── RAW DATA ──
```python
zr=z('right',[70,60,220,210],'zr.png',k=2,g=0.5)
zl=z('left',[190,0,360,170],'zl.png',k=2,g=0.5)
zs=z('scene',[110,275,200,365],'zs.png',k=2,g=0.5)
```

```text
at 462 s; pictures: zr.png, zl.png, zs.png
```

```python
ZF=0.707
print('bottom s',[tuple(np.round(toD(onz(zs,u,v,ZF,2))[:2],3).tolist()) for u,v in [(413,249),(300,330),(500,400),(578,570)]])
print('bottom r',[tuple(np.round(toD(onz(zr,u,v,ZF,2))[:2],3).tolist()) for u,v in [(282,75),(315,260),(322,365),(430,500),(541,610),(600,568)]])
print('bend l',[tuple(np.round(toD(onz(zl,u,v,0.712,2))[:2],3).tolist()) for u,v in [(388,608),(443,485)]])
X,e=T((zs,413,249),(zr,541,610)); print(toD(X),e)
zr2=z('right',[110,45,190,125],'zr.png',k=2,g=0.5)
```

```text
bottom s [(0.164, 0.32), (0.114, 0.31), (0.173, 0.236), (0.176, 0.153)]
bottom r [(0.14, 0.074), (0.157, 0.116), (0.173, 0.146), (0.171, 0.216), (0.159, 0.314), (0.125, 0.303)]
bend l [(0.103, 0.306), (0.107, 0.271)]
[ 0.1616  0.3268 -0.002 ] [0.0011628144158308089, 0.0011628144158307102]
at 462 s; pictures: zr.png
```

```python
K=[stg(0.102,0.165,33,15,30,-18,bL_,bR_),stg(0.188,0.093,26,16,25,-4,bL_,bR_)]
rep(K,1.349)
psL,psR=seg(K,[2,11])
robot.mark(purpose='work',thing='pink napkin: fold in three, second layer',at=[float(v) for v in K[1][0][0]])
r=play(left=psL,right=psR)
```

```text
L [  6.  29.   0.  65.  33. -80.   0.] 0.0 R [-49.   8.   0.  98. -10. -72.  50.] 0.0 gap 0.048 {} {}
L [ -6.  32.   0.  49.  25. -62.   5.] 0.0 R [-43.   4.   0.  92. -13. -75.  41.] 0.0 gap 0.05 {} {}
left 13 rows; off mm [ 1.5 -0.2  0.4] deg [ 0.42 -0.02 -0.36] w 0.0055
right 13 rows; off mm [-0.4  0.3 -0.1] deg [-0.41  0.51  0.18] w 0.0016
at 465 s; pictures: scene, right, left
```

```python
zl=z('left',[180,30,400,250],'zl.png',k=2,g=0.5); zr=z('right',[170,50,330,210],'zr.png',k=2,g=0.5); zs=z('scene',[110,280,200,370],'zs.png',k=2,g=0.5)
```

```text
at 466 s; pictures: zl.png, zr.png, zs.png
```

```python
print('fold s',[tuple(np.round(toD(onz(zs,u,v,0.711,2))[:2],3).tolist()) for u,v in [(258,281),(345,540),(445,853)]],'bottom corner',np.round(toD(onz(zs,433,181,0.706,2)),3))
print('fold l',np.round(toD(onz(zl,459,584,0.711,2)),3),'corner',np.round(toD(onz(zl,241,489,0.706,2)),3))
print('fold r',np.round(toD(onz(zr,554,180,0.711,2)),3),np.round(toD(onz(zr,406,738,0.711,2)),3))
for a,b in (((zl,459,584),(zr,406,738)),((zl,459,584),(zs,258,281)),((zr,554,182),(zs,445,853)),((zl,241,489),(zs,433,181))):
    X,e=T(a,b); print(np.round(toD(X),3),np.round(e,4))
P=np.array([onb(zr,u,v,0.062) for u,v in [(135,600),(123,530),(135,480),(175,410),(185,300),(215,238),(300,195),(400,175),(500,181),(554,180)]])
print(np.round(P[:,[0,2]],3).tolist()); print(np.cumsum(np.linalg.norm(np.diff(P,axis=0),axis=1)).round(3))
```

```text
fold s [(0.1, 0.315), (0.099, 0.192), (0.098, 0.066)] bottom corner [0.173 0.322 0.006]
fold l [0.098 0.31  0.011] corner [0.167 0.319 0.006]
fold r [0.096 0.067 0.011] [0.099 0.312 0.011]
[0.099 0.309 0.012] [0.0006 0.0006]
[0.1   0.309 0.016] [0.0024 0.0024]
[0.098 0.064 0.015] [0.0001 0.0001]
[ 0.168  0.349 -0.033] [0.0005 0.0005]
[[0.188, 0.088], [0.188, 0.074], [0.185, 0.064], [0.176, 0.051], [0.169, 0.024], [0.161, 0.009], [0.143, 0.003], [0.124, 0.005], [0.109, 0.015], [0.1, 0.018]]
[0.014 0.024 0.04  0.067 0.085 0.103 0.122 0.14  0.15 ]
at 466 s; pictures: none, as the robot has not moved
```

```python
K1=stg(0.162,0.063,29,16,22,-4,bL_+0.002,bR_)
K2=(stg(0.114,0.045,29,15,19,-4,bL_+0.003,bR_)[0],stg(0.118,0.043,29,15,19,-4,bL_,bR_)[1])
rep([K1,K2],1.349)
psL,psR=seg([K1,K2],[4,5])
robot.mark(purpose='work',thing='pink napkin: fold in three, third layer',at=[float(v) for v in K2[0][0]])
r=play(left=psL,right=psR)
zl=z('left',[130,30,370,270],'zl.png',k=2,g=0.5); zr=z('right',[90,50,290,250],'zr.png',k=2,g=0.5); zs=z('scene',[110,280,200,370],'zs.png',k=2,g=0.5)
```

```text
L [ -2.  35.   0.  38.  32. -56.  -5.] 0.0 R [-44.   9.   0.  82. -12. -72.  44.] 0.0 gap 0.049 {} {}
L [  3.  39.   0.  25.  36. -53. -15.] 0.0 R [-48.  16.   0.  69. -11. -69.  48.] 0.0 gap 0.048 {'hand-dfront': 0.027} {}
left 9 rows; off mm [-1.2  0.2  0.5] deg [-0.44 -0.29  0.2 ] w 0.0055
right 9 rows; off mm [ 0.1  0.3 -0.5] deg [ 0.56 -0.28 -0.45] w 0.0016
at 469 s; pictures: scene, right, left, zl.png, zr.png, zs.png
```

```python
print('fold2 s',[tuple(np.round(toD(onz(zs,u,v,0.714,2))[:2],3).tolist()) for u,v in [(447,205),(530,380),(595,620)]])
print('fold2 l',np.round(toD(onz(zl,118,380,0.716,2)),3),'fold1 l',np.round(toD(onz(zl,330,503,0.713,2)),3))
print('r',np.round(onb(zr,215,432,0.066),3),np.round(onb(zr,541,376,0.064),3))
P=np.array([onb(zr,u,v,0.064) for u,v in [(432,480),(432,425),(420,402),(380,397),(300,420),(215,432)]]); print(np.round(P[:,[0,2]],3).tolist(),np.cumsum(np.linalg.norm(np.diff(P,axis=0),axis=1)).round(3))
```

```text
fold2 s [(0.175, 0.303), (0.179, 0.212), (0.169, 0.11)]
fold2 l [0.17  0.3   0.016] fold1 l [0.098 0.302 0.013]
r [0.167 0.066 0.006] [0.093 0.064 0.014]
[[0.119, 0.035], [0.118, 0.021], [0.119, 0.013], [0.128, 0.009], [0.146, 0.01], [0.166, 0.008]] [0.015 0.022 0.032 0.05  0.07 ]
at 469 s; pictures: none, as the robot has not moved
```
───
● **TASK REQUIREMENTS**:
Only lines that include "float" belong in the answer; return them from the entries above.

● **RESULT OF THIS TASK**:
robot.mark(purpose='work',thing='pink napkin: fold in three, second layer',at=[float(v) for v in K[1][0][0]])
robot.mark(purpose='work',thing='pink napkin: fold in three, third layer',at=[float(v) for v in K2[0][0]])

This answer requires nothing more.